RTD suppliers at the World Tea Show believe sales are starting to turn. And as consumers return to the convenience of the RTD category, new drinkers will follow, as the healthful halo surrounding tea gains recognition.

“During the down economy consumers have been increasingly focusing on self care in order to avoid becoming ill, and the trend whereby marketers are positioning tea even more heavily than usual on its healthful properties is apparent in the many new functional tea products hitting the market,” says Don Montuori, publisher at Packaged Facts.

And here’s more positive news on tea. In a new study published online June 18 in Arteriosclerosis, Thrombosis and Vascular Biology, researchers found that people who drink a lot of tea or drink coffee in moderation are less likely to die of heart disease than coffee and tea abstainers. Researchers followed more than 37,000 people in The Netherlands for 13 years in one of the largest and longest studies ever to examine the impact of coffee and tea drinking on heart health.

Findings included:

•    People who drank three to six cups of tea per day had a 45% lower risk of death from heart disease than people who drank less than one cup of tea a day.
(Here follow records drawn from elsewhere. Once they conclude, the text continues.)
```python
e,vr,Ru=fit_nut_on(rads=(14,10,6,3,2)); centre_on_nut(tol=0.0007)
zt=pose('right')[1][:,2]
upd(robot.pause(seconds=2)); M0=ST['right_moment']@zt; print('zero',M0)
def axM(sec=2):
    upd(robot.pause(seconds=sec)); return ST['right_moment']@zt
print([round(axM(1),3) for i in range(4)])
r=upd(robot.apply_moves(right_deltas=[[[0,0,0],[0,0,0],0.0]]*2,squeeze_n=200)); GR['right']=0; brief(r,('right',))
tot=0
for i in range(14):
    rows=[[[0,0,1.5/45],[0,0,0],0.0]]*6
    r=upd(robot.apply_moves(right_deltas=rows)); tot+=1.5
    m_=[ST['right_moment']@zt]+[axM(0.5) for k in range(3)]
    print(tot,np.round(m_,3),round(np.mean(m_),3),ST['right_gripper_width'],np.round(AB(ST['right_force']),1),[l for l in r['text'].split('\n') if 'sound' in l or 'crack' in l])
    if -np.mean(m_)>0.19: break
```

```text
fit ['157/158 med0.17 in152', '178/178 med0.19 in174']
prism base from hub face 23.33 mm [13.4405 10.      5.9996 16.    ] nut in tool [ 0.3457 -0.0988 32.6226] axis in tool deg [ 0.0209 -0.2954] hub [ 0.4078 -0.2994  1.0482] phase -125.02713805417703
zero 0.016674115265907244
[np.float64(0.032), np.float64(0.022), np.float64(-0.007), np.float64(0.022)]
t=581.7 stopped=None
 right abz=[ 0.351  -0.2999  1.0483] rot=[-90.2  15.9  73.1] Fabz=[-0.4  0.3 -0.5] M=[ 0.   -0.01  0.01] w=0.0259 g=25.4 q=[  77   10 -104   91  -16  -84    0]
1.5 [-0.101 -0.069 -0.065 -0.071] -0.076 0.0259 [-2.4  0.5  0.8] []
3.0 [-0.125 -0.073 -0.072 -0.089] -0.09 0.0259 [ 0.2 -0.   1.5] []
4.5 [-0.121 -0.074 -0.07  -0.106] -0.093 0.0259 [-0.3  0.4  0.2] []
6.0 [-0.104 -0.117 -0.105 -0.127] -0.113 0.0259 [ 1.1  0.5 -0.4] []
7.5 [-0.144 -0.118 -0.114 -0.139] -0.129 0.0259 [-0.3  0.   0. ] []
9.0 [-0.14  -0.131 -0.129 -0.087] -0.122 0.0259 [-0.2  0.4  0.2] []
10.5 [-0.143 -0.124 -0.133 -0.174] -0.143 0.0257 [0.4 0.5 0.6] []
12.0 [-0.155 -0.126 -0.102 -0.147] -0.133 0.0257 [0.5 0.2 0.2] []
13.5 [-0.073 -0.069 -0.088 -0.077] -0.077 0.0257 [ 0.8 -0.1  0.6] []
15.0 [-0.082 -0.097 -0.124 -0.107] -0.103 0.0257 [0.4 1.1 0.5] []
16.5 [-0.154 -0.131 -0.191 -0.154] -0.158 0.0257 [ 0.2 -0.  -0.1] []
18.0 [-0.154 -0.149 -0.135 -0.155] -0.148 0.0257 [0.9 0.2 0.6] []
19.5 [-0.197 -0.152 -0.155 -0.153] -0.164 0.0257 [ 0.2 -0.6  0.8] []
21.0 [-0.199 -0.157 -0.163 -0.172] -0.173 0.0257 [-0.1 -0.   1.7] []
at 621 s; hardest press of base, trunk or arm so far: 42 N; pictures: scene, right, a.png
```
•    Drinking more than six cups of tea a day was associated with a 36% lower risk of heart disease, compared to drinking less than one cup.

But most of the people in The Netherlands study drank black tea, which is also consumed more than green tea in America. The perception has been that green tea is the “healthy” tea, but this study suggests black tea may be just a good for the heart.

Dairy processors: got tea? If not, you might want to get on board.